🤖 AI Summary
This study addresses the performance limitations of air traffic control (ATC) automatic speech recognition (ASR) systems caused by high levels of background noise, non-native accents, and scarcity of real-world training data. To overcome these challenges, the authors propose a high-fidelity synthetic speech generation framework tailored to ATC scenarios, which innovatively incorporates a controllable L1-to-L2 accent transformation method. By integrating text-to-speech synthesis, voice conversion, and accent transfer techniques, the framework effectively simulates realistic acoustic conditions and accent variations.

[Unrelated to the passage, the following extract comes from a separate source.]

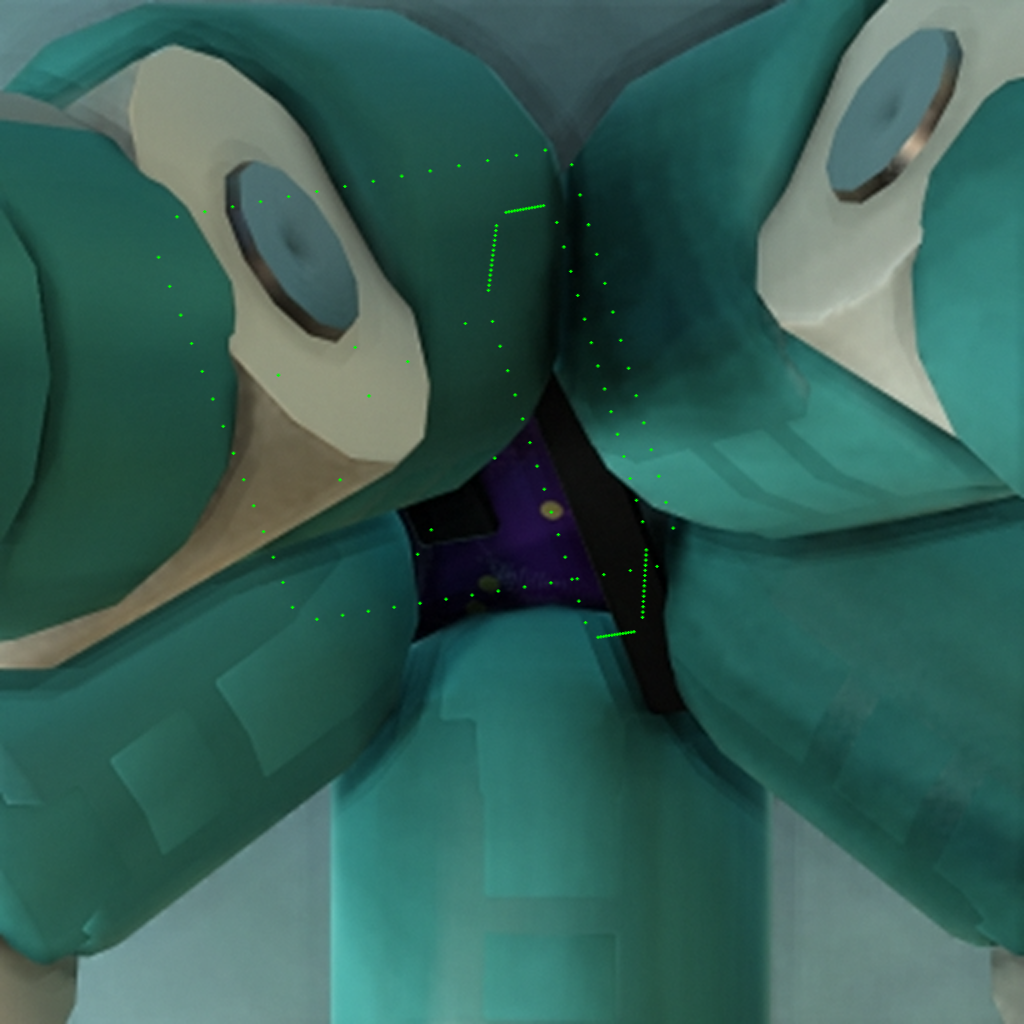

Fine-tuning Whisper models with data generated by this framework—using either purely synthetic or hybrid datasets—yields substantial reductions in word error rate on the ATCO2 corpus, significantly outperforming both off-the-shelf models and baselines trained solely on real data. These results demonstrate the efficacy and potential of synthetic data for low-resource ATC ASR.
📝 Abstract
Automatic Speech Recognition (ASR) systems, despite achieving remarkable accuracy in general-purpose domains with native speech (L1), struggle in domains like Air Traffic Control (ATC) due to strong channel noise, a presence of non-native (L2) English accents, and data scarcity. We propose a synthetic data generation pipeline with acoustical properties simulations specifically designed to address this lack of real data to improve recognition accuracy in the ATC domain. Our approach leverages a combination of neural generation techniques, including Text-to-Speech, Voice Conversion, L2-to-L1 accent conversion, and a novel controllable L1-to-L2 accent conversion framework built to simulate accented speech. Our experiments with the Whisper model on the ATCO2 corpus demonstrate that fine-tuning with either synthetic data alone, or a mix of real and synthetic data, significantly improves the word error rate over out-of-the-box and real data only baselines respectively.